With shares of Facebook, Inc (FB) trading at new all-time highs and shares of Twitter, Inc (TWTR) struggling to find direction traders are beginning to speculate on what the New Year holds for the two most closely followed social media stocks in the market. While the two companies are constantly compared to one another their stories are really beginning to diverge. Shares of FB continue their climb higher while TWTR has come under pressure in recent weeks amidst a round of downgrades and price target cuts.

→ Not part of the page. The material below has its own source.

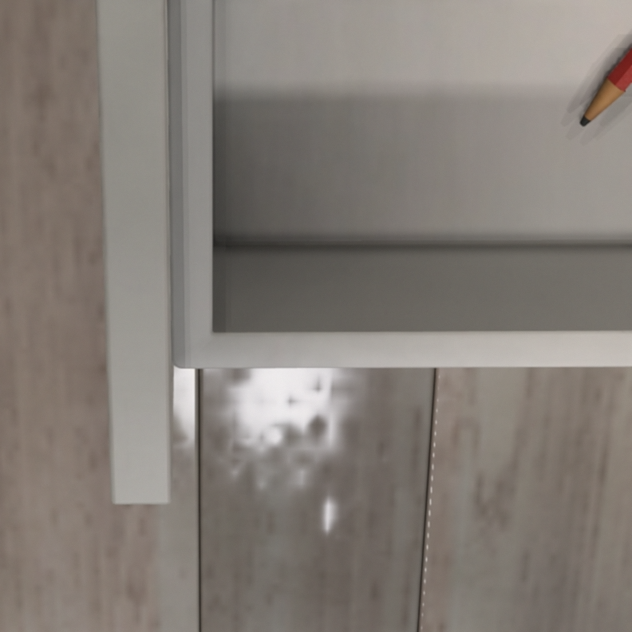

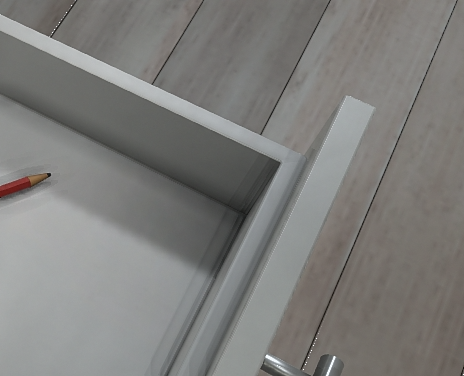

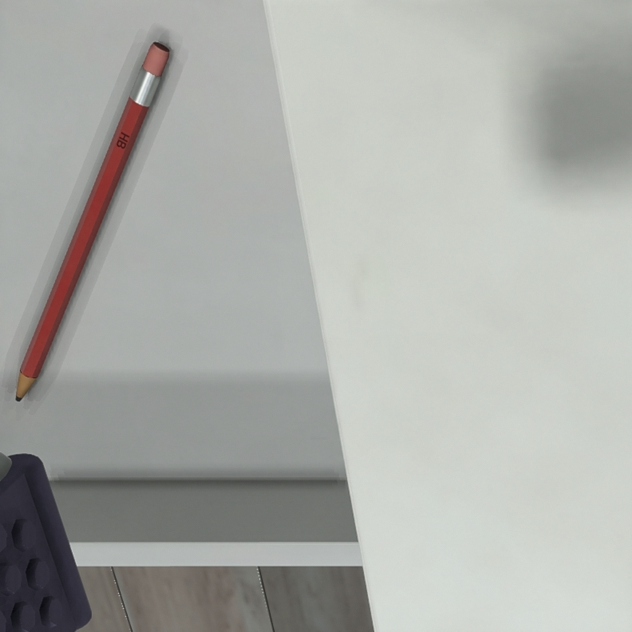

Facebook came back in a big way in 2013. Shares traded to new all-time highs as FB managed to increase monetization of its mobile platform and continued to add subscribers. Concerns over user engagement and revenues attributed to their mobile platform abated some and investors piled in to the stock. Looking forward to the upcoming year many traders are asking themselves if FB can continue its climb higher or if the valuations are becoming stretched. Price action in the New Year would suggest that the traders expect for this trend to continue as FB has rallied over 6% in the 6 trading sessions of 2014. One of the most impressive statistics from FB in 2013 was the pace of their revenue growth. FB outpaced average revenue growth for the industry last year boosting their earnings. The year ahead will challenge FB to continue the pace of growth and stagnant user engagement. Reports show that teenage demographics are less engaged with the site and that users across the board are spending less time on Facebook. Despite these concerns FB has caught a round of recent upgrades and has made another new all-time high this week. While one can argue that the valuations are getting heavy we believe that the earnings growth over the past year and generally bullish price action will continue in 2014.

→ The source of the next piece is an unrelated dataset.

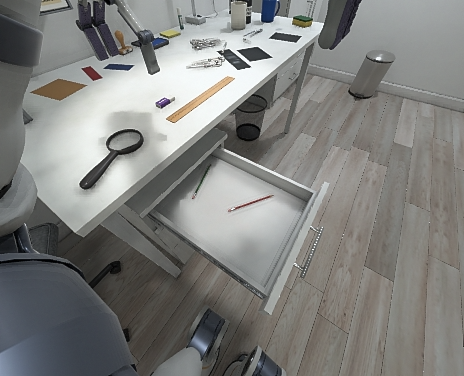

Trading Twitter in the New Year
The New Year has not been kind to shares of TWTR as the stock has already fallen over 9% in just 6 trading days. TWTR has also caught a round of analyst downgrades with analysts siting rich valuations as the main reason for lowering ratings. February of 2014 will be a big month for TWTR. The company is set to announce its first ever quarterly earnings results and investors will be able to comb through Twitter’s financials. We will be looking at key numbers such as user growth and revenue that can be attributed to the mobile platform. Traders are struggling to find a fair valuation for TWTR and these pieces of information should help the stock find some trend. The expiration of the first lockup is also on the horizon, which could put additional pressure on the stock as many holders could look to unload their stock. Until then it is likely that TWTR will stay in a flat to lower trading environment as stock continues to swing wildly in a wide trading range. We believe that TWTR will go through some growing pains and that 2014 generally will not be a strong year for the company.